Solving a constraint satisfaction problem (CSP) with Python

Install / Use

/learn @WPI-CS4341/CSP
About this skill

Quality Score

0/100

Supported Platforms

Universal

README

CSPs in Python

The term CSP stands for constraint satisfaction problem, a problem which must be solved while satisfying a number of set constraints. In this program, we used Python 2.7 to create a constraint net that can sort items into bags. Each item has a weight, and each bag as weight and item capacity. It is the job of the constraint net to figure out how to best sort these items given a set of constraints. For more information on these constraints and how they are represented in the example files, see here.

Running

It is extremely simple to run the CSP solver. Just cd into the source directory and run:

python main.py <filename>

where <filename> is the filename of the input file. 26 test input files and their expected outputs can be found in the test directory.

Under the Hood

Search

For maximum efficiency, this program uses backtracking search, partnered with forward search to reach a desired solution. This approach was chosen due to its speed, it allows for the pruning of unnecessary search nodes, minimizing the total number of possibilities that need to be explored and maximizing the speed in which a solution is found.

Heuristics

In terms of search heuristics, this program the minimum-remaining-values heuristic to select the next unassigned variable (item), then tries different values (bags) as sorted by the least-constraining-value heuristic.

MRV

The minimum-remaining-values (MRV) heuristic chooses the next variable to seek assignment by examining how many constraints that variable imposes on remaining variables, and choosing the one with the most constraints. If there is a tie, a degree heuristic is used to determine which variable will be chosen. The MRV implementation used in this program can be represented using the following pseudocode:

SELECT-UNASSIGNED-VARIABLE(assignment, csp):
    unassigned as a collection of currently unassigned variables
    min as first unassigned variable in collection

    count = COUNT-CONSTRAINTS(csp, unassigned)

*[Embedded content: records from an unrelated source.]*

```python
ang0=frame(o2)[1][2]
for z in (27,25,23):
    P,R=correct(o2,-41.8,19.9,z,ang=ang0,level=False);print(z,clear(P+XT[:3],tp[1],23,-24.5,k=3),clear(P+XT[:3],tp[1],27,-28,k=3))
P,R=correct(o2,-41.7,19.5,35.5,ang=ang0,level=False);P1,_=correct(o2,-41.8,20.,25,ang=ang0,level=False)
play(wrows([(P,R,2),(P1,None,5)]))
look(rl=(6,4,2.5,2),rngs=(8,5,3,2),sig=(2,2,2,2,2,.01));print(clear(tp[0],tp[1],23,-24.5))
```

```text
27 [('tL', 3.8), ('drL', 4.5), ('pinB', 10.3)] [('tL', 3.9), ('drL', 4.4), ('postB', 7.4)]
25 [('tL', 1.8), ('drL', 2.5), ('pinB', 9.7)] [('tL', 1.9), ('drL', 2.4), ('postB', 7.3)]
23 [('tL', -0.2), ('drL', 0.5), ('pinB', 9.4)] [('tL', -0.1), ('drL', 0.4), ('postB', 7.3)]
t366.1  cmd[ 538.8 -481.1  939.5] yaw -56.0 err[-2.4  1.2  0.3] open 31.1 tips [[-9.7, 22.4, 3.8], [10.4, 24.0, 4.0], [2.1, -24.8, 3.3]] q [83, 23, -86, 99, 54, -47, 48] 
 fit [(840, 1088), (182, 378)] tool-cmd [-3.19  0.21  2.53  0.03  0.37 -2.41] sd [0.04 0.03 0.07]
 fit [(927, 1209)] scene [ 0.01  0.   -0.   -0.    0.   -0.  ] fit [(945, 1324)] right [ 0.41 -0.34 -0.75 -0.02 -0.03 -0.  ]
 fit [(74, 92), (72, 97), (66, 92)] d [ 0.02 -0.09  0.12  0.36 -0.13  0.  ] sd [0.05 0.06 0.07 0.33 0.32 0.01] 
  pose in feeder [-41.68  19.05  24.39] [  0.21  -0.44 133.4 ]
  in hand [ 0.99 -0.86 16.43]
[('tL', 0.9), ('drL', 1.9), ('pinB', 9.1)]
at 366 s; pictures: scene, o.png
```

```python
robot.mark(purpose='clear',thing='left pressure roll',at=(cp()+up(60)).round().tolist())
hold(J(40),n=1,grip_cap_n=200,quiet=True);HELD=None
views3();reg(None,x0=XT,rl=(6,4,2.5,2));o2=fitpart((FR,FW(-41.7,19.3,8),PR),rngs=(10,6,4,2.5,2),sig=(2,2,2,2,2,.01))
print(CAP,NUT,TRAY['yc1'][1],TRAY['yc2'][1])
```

    for each unassigned variable that is not min:
        var as current unassigned variable     
        r as number of remaining possible values for var
        n as the number of remaining values for min

        if r < n:
            min = var
        else if r = n:
            if count(var) > count(min):
                min = var

    return min

LCV

The least-constraining-value (LCV) heuristic is used to sort the list of values during backtracking in the order of the least constraining to most constraining. This property is measured by how many values a given value "rules out" among other variables. In other words, the least constraining value would be a value that, when assigned to a variable, would give other variables the maximum number of options to choose from. This can be represented via the following pseudocode:

ORDER-DOMAIN-VALUES(var, csp):
    constraints as a collection of value constraints
    values as a collection of possible values to be selected

    for each val in values:
        count as a count of all possible values for var

        for each constraint on var:
            if the constraint is binary:
                neighbor = GET-NEIGHBOR(constraint, var)
                count += COUNT-VALID-VALUES(neighbor)
        constraints.add([value, count])
        var.value = NULL

    constraints = SORT-INCREASING(constraints, count)
    return INTERSECTION(constraints, values)

Evaluation

To test the program, we ran the solver against 26 input files (all contained in the test directory). We found the program executed quickly, finding a solution in only a matter of seconds. However, while a number of the solutions matched the expected output files for their respective inputs, we also found that there were some solutions that arrived at answers different than those expected. In addition, we found that there were some problems which were calculated to have no solution, when in fact there was a solution. We imagine this may have been a result of an error in the program's consistency check when the backtracking algorithm terminates. However, due to time constraints, this issue could not fully investigated and may still lead to some percent error.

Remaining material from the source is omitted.